The dispute at Hastings, and those at component companies Tristar and Walker Australia—also mentioned in the Australian Financial Review editorial—are legal under the present Industrial Workplace Relations Act, which allows industrial action during negotiation periods for new work agreements.
The editorial’s suggestion that workers be sued for engaging in any action that harms employers’ interests can only be interpreted as agitation for the abolition of even these minimal industrial rights.
Unions isolate strikersThe government and some employers have been encouraged to push forward by the capitulation of the manufacturing unions in every recent dispute. Despite the government’s broader industrial aims, and the increasing use of legal action against workers, the unions have worked to contain conflicts and cut deals, mostly on the employers’ terms.
The BHP dispute has been no exception. Neither the AMWU nor the ETU called on the Australian Workers Union (AWU), which covers production workers in the plant, to call out its members. No union official suggested a wider response by the Australian Council of Trade Unions, to which the three unions are affiliated.
Manufacturing union members at other BHP facilities throughout the country have been kept at work despite widespread sympathy for the striking Hastings workers in the wake of the police action.
Fearing that the dispute could escalate out of their control, threatening to pull other sections of workers into open conflict with the government, the unions have bent over backwards to reach an accommodation with BHP.
In a direct appeal to the government and the company, ETU state secretary Dean Mighell warned: “These things have a huge potential to escalate into industrial war, other workers will want to support this and they will see this as a political issue”.

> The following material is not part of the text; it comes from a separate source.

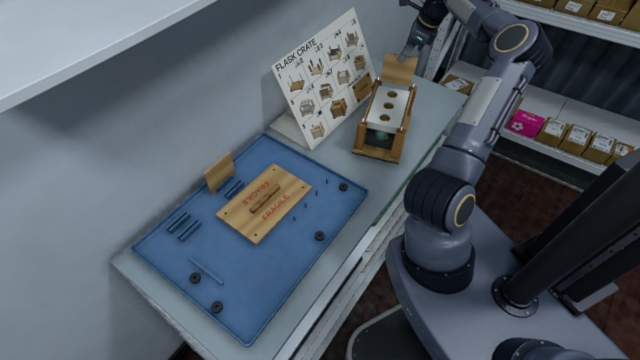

Mighell announced that the unions were willing to accept the company’s “review” of its maintenance operations, provided it was conducted under an “independent” chairman. The unions suggested two nominees for the position, one a former and the other a current member of the IRC, the same industry court that backed the car companies’ right to sue the unions.
The union’s proposal was simply designed to give some legitimacy to the “review” in order to impose it on the maintenance workforce.
Late on June 12, a deal was cobbled together after a lengthy closed-door compulsory conference in the IRC, convened at union request. Even before reaching any settlement, and while the talks were still in progress, the unions ordered pickets at Hastings to stand aside and let eight trucks carrying steel to leave the BHP plant.
Mighell defended this decision as a “goodwill gesture,” claiming that the talks in the IRC were marked by “a fair amount of goodwill between parties”.
Today, June 14, the striking workers voted to accept the deal. While details of the terms are not yet available, the agreement is bound to follow a well-established formula. The company will agree to withdraw legal action, allowing the unions to declare a victory without gaining anything. In return, the unions will accept the framework of the company’s maintenance review and, ultimately, the outsourcing and job losses.
In a press statement, BHP described the outcome as a “relief” and said the new enterprise bargaining agreement (EBA) would “give the company the flexibility it needs to help make Western Port cost competitive and a reliable supplier to its customers”. A spokesman added: “The new EBA lays a foundation for a stronger company. It is ground breaking in guaranteeing continuity of supply to our customers.”
Not only will this outcome be a win for BHP and a blow against the maintenance workers, it will also strengthen the position of the government and the employers to deal with other sections of workers about to come into struggle against job destruction and low wages.